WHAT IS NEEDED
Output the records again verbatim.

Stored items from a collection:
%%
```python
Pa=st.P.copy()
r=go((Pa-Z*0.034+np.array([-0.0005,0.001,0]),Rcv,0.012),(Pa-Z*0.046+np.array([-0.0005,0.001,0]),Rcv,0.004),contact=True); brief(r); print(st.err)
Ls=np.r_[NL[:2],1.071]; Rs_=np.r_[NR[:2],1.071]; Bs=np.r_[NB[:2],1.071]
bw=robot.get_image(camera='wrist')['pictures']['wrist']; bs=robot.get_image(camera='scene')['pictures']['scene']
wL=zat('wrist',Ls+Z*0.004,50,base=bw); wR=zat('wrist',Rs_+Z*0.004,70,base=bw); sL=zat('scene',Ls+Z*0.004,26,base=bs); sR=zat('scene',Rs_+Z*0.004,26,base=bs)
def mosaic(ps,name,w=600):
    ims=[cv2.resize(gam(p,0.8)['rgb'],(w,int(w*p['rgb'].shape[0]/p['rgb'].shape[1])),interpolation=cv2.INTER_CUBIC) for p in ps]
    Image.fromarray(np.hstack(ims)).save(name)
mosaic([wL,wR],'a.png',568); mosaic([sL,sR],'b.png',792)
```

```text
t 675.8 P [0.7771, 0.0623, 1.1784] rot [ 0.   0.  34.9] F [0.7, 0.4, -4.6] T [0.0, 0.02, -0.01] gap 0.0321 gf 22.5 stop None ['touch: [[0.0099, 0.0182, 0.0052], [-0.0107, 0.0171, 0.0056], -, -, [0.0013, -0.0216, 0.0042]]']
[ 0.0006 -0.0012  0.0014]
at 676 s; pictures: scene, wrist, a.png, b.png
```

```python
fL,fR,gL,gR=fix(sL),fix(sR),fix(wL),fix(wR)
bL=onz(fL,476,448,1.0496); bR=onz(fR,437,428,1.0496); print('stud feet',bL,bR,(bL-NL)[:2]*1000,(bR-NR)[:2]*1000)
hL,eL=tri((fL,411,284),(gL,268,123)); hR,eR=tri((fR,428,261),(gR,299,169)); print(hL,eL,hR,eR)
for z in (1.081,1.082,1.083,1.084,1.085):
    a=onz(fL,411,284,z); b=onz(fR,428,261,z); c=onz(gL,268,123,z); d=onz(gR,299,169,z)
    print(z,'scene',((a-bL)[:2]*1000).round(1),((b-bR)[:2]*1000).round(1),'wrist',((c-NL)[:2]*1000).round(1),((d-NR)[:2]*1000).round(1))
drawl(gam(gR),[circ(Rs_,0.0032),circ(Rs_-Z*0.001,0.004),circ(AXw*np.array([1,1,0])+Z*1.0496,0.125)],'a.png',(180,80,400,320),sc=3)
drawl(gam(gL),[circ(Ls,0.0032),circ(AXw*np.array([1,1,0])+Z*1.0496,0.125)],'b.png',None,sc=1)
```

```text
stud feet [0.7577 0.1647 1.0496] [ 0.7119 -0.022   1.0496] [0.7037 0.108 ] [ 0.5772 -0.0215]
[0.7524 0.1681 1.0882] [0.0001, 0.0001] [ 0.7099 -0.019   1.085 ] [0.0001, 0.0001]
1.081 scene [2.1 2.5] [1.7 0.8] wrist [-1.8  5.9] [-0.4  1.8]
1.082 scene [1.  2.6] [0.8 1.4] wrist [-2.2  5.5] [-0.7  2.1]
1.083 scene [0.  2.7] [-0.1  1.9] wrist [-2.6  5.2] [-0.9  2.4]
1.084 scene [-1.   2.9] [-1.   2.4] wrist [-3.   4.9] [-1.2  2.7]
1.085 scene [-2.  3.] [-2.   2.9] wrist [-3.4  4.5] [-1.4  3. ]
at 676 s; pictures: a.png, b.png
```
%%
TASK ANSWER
```python
Pa=st.P.copy()
r=go((Pa-Z*0.034+np.array([-0.0005,0.001,0]),Rcv,0.012),(Pa-Z*0.046+np.array([-0.0005,0.001,0]),Rcv,0.004),contact=True); brief(r); print(st.err)
Ls=np.r_[NL[:2],1.071]; Rs_=np.r_[NR[:2],1.071]; Bs=np.r_[NB[:2],1.071]
bw=robot.get_image(camera='wrist')['pictures']['wrist']; bs=robot.get_image(camera='scene')['pictures']['scene']
wL=zat('wrist',Ls+Z*0.004,50,base=bw); wR=zat('wrist',Rs_+Z*0.004,70,base=bw); sL=zat('scene',Ls+Z*0.004,26,base=bs); sR=zat('scene',Rs_+Z*0.004,26,base=bs)
def mosaic(ps,name,w=600):
    ims=[cv2.resize(gam(p,0.8)['rgb'],(w,int(w*p['rgb'].shape[0]/p['rgb'].shape[1])),interpolation=cv2.INTER_CUBIC) for p in ps]
    Image.fromarray(np.hstack(ims)).save(name)
mosaic([wL,wR],'a.png',568); mosaic([sL,sR],'b.png',792)
```

```text
t 675.8 P [0.7771, 0.0623, 1.1784] rot [ 0.   0.  34.9] F [0.7, 0.4, -4.6] T [0.0, 0.02, -0.01] gap 0.0321 gf 22.5 stop None ['touch: [[0.0099, 0.0182, 0.0052], [-0.0107, 0.0171, 0.0056], -, -, [0.0013, -0.0216, 0.0042]]']
[ 0.0006 -0.0012  0.0014]
at 676 s; pictures: scene, wrist, a.png, b.png
```

```python
fL,fR,gL,gR=fix(sL),fix(sR),fix(wL),fix(wR)
bL=onz(fL,476,448,1.0496); bR=onz(fR,437,428,1.0496); print('stud feet',bL,bR,(bL-NL)[:2]*1000,(bR-NR)[:2]*1000)
hL,eL=tri((fL,411,284),(gL,268,123)); hR,eR=tri((fR,428,261),(gR,299,169)); print(hL,eL,hR,eR)
for z in (1.081,1.082,1.083,1.084,1.085):
    a=onz(fL,411,284,z); b=onz(fR,428,261,z); c=onz(gL,268,123,z); d=onz(gR,299,169,z)
    print(z,'scene',((a-bL)[:2]*1000).round(1),((b-bR)[:2]*1000).round(1),'wrist',((c-NL)[:2]*1000).round(1),((d-NR)[:2]*1000).round(1))
drawl(gam(gR),[circ(Rs_,0.0032),circ(Rs_-Z*0.001,0.004),circ(AXw*np.array([1,1,0])+Z*1.0496,0.125)],'a.png',(180,80,400,320),sc=3)
drawl(gam(gL),[circ(Ls,0.0032),circ(AXw*np.array([1,1,0])+Z*1.0496,0.125)],'b.png',None,sc=1)
```

```text
stud feet [0.7577 0.1647 1.0496] [ 0.7119 -0.022   1.0496] [0.7037 0.108 ] [ 0.5772 -0.0215]
[0.7524 0.1681 1.0882] [0.0001, 0.0001] [ 0.7099 -0.019   1.085 ] [0.0001, 0.0001]
1.081 scene [2.1 2.5] [1.7 0.8] wrist [-1.8  5.9] [-0.4  1.8]
1.082 scene [1.  2.6] [0.8 1.4] wrist [-2.2  5.5] [-0.7  2.1]
1.083 scene [0.  2.7] [-0.1  1.9] wrist [-2.6  5.2] [-0.9  2.4]
1.084 scene [-1.   2.9] [-1.   2.4] wrist [-3.   4.9] [-1.2  2.7]
1.085 scene [-2.  3.] [-2.   2.9] wrist [-3.4  4.5] [-1.4  3. ]
at 676 s; pictures: a.png, b.png
```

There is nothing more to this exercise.